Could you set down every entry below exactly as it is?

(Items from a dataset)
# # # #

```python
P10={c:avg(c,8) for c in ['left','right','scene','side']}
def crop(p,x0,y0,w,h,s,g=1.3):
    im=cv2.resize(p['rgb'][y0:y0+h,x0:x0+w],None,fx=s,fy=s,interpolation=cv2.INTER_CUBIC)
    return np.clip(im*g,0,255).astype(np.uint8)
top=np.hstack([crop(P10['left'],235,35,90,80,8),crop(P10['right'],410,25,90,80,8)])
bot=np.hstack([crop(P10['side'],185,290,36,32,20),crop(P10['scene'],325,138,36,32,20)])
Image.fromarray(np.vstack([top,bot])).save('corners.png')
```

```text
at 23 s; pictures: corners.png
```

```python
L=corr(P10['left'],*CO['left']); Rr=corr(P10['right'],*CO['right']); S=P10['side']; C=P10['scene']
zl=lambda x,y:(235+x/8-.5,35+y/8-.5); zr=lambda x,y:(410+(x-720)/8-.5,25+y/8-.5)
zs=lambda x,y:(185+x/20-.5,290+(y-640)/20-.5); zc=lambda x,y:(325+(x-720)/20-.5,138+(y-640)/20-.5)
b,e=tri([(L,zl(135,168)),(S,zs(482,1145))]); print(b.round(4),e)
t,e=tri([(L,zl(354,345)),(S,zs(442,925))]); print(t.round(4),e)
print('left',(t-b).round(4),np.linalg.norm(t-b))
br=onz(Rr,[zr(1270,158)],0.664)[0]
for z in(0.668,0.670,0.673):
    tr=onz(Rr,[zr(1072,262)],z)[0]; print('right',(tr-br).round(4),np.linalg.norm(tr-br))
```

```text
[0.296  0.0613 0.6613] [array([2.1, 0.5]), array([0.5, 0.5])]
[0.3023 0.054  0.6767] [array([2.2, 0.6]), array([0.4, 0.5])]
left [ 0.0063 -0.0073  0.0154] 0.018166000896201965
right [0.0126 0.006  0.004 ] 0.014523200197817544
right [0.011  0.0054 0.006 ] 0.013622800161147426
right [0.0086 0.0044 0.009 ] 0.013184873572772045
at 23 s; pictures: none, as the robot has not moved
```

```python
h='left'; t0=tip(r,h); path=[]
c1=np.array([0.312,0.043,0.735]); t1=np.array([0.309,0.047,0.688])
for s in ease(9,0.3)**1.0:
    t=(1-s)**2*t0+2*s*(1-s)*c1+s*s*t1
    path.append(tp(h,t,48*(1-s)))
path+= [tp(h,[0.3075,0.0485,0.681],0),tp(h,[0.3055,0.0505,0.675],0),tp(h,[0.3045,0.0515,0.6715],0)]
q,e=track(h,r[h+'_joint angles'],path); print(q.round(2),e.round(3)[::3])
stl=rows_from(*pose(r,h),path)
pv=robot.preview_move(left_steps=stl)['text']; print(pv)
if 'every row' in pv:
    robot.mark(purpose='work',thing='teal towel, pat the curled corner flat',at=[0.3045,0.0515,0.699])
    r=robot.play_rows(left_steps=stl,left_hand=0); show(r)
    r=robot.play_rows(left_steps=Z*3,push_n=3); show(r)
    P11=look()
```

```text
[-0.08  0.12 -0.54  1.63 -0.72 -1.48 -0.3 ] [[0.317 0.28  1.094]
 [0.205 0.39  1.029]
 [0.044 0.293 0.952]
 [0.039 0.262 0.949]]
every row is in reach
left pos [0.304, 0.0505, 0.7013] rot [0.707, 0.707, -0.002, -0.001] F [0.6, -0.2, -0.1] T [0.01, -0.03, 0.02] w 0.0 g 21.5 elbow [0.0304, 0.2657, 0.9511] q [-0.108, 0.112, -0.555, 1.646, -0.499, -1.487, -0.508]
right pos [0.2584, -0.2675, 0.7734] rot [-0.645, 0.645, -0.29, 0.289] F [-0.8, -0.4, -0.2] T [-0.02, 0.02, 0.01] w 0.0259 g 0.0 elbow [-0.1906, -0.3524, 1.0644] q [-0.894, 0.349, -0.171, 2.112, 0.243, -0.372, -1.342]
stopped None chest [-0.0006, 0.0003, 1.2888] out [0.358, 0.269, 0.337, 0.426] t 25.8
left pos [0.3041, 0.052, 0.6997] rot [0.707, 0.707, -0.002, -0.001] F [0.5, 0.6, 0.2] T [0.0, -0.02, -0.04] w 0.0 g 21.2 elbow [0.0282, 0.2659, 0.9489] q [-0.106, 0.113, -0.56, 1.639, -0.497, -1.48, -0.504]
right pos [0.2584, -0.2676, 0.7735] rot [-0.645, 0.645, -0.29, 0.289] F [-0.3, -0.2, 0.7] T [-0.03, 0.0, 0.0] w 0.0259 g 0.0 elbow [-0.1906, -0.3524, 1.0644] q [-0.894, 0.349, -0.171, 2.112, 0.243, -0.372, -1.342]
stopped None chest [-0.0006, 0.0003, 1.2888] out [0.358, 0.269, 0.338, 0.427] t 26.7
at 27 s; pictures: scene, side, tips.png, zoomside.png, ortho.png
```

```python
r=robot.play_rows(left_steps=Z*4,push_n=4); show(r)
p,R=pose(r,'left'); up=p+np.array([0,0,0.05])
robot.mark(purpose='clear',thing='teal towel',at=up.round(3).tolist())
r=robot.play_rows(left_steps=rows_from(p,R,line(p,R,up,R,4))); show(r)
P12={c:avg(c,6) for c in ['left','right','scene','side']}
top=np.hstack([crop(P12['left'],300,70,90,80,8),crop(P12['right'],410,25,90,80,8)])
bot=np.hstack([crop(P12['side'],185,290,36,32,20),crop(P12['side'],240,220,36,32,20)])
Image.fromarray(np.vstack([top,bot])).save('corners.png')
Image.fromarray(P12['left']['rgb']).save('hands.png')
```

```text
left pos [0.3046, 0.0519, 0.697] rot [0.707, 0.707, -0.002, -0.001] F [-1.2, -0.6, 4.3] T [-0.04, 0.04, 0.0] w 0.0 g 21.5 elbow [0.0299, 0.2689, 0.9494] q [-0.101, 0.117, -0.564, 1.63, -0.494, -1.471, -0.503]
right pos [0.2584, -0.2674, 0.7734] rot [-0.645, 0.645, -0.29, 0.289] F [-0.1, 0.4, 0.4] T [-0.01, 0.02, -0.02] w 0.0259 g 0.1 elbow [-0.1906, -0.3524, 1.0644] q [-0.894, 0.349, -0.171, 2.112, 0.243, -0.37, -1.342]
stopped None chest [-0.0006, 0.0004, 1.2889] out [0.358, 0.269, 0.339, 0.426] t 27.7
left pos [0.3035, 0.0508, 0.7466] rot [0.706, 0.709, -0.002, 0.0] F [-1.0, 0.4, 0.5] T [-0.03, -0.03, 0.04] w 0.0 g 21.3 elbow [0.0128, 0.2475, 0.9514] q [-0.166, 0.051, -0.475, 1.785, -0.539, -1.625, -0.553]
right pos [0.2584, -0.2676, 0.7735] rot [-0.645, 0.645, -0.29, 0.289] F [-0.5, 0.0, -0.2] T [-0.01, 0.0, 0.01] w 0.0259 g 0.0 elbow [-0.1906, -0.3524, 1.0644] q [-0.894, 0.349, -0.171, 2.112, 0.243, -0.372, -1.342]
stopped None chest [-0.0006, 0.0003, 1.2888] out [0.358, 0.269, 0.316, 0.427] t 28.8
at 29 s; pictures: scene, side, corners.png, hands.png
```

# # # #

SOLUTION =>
```python
P10={c:avg(c,8) for c in ['left','right','scene','side']}
def crop(p,x0,y0,w,h,s,g=1.3):
    im=cv2.resize(p['rgb'][y0:y0+h,x0:x0+w],None,fx=s,fy=s,interpolation=cv2.INTER_CUBIC)
    return np.clip(im*g,0,255).astype(np.uint8)
top=np.hstack([crop(P10['left'],235,35,90,80,8),crop(P10['right'],410,25,90,80,8)])
bot=np.hstack([crop(P10['side'],185,290,36,32,20),crop(P10['scene'],325,138,36,32,20)])
Image.fromarray(np.vstack([top,bot])).save('corners.png')
```

```text
at 23 s; pictures: corners.png
```

```python
L=corr(P10['left'],*CO['left']); Rr=corr(P10['right'],*CO['right']); S=P10['side']; C=P10['scene']
zl=lambda x,y:(235+x/8-.5,35+y/8-.5); zr=lambda x,y:(410+(x-720)/8-.5,25+y/8-.5)
zs=lambda x,y:(185+x/20-.5,290+(y-640)/20-.5); zc=lambda x,y:(325+(x-720)/20-.5,138+(y-640)/20-.5)
b,e=tri([(L,zl(135,168)),(S,zs(482,1145))]); print(b.round(4),e)
t,e=tri([(L,zl(354,345)),(S,zs(442,925))]); print(t.round(4),e)
print('left',(t-b).round(4),np.linalg.norm(t-b))
br=onz(Rr,[zr(1270,158)],0.664)[0]
for z in(0.668,0.670,0.673):
    tr=onz(Rr,[zr(1072,262)],z)[0]; print('right',(tr-br).round(4),np.linalg.norm(tr-br))
```

```text
[0.296  0.0613 0.6613] [array([2.1, 0.5]), array([0.5, 0.5])]
[0.3023 0.054  0.6767] [array([2.2, 0.6]), array([0.4, 0.5])]
left [ 0.0063 -0.0073  0.0154] 0.018166000896201965
right [0.0126 0.006  0.004 ] 0.014523200197817544
right [0.011  0.0054 0.006 ] 0.013622800161147426
right [0.0086 0.0044 0.009 ] 0.013184873572772045
at 23 s; pictures: none, as the robot has not moved
```

```python
h='left'; t0=tip(r,h); path=[]
c1=np.array([0.312,0.043,0.735]); t1=np.array([0.309,0.047,0.688])
for s in ease(9,0.3)**1.0:
    t=(1-s)**2*t0+2*s*(1-s)*c1+s*s*t1
    path.append(tp(h,t,48*(1-s)))
path+= [tp(h,[0.3075,0.0485,0.681],0),tp(h,[0.3055,0.0505,0.675],0),tp(h,[0.3045,0.0515,0.6715],0)]
q,e=track(h,r[h+'_joint angles'],path); print(q.round(2),e.round(3)[::3])
stl=rows_from(*pose(r,h),path)
pv=robot.preview_move(left_steps=stl)['text']; print(pv)
if 'every row' in pv:
    robot.mark(purpose='work',thing='teal towel, pat the curled corner flat',at=[0.3045,0.0515,0.699])
    r=robot.play_rows(left_steps=stl,left_hand=0); show(r)
    r=robot.play_rows(left_steps=Z*3,push_n=3); show(r)
    P11=look()
```

```text
[-0.08  0.12 -0.54  1.63 -0.72 -1.48 -0.3 ] [[0.317 0.28  1.094]
 [0.205 0.39  1.029]
 [0.044 0.293 0.952]
 [0.039 0.262 0.949]]
every row is in reach
left pos [0.304, 0.0505, 0.7013] rot [0.707, 0.707, -0.002, -0.001] F [0.6, -0.2, -0.1] T [0.01, -0.03, 0.02] w 0.0 g 21.5 elbow [0.0304, 0.2657, 0.9511] q [-0.108, 0.112, -0.555, 1.646, -0.499, -1.487, -0.508]
right pos [0.2584, -0.2675, 0.7734] rot [-0.645, 0.645, -0.29, 0.289] F [-0.8, -0.4, -0.2] T [-0.02, 0.02, 0.01] w 0.0259 g 0.0 elbow [-0.1906, -0.3524, 1.0644] q [-0.894, 0.349, -0.171, 2.112, 0.243, -0.372, -1.342]
stopped None chest [-0.0006, 0.0003, 1.2888] out [0.358, 0.269, 0.337, 0.426] t 25.8
left pos [0.3041, 0.052, 0.6997] rot [0.707, 0.707, -0.002, -0.001] F [0.5, 0.6, 0.2] T [0.0, -0.02, -0.04] w 0.0 g 21.2 elbow [0.0282, 0.2659, 0.9489] q [-0.106, 0.113, -0.56, 1.639, -0.497, -1.48, -0.504]
right pos [0.2584, -0.2676, 0.7735] rot [-0.645, 0.645, -0.29, 0.289] F [-0.3, -0.2, 0.7] T [-0.03, 0.0, 0.0] w 0.0259 g 0.0 elbow [-0.1906, -0.3524, 1.0644] q [-0.894, 0.349, -0.171, 2.112, 0.243, -0.372, -1.342]
stopped None chest [-0.0006, 0.0003, 1.2888] out [0.358, 0.269, 0.338, 0.427] t 26.7
at 27 s; pictures: scene, side, tips.png, zoomside.png, ortho.png
```

```python
r=robot.play_rows(left_steps=Z*4,push_n=4); show(r)
p,R=pose(r,'left'); up=p+np.array([0,0,0.05])
robot.mark(purpose='clear',thing='teal towel',at=up.round(3).tolist())
r=robot.play_rows(left_steps=rows_from(p,R,line(p,R,up,R,4))); show(r)
P12={c:avg(c,6) for c in ['left','right','scene','side']}
top=np.hstack([crop(P12['left'],300,70,90,80,8),crop(P12['right'],410,25,90,80,8)])
bot=np.hstack([crop(P12['side'],185,290,36,32,20),crop(P12['side'],240,220,36,32,20)])
Image.fromarray(np.vstack([top,bot])).save('corners.png')
Image.fromarray(P12['left']['rgb']).save('hands.png')
```

```text
left pos [0.3046, 0.0519, 0.697] rot [0.707, 0.707, -0.002, -0.001] F [-1.2, -0.6, 4.3] T [-0.04, 0.04, 0.0] w 0.0 g 21.5 elbow [0.0299, 0.2689, 0.9494] q [-0.101, 0.117, -0.564, 1.63, -0.494, -1.471, -0.503]
right pos [0.2584, -0.2674, 0.7734] rot [-0.645, 0.645, -0.29, 0.289] F [-0.1, 0.4, 0.4] T [-0.01, 0.02, -0.02] w 0.0259 g 0.1 elbow [-0.1906, -0.3524, 1.0644] q [-0.894, 0.349, -0.171, 2.112, 0.243, -0.37, -1.342]
stopped None chest [-0.0006, 0.0004, 1.2889] out [0.358, 0.269, 0.339, 0.426] t 27.7
left pos [0.3035, 0.0508, 0.7466] rot [0.706, 0.709, -0.002, 0.0] F [-1.0, 0.4, 0.5] T [-0.03, -0.03, 0.04] w 0.0 g 21.3 elbow [0.0128, 0.2475, 0.9514] q [-0.166, 0.051, -0.475, 1.785, -0.539, -1.625, -0.553]
right pos [0.2584, -0.2676, 0.7735] rot [-0.645, 0.645, -0.29, 0.289] F [-0.5, 0.0, -0.2] T [-0.01, 0.0, 0.01] w 0.0259 g 0.0 elbow [-0.1906, -0.3524, 1.0644] q [-0.894, 0.349, -0.171, 2.112, 0.243, -0.372, -1.342]
stopped None chest [-0.0006, 0.0003, 1.2888] out [0.358, 0.269, 0.316, 0.427] t 28.8
at 29 s; pictures: scene, side, corners.png, hands.png
```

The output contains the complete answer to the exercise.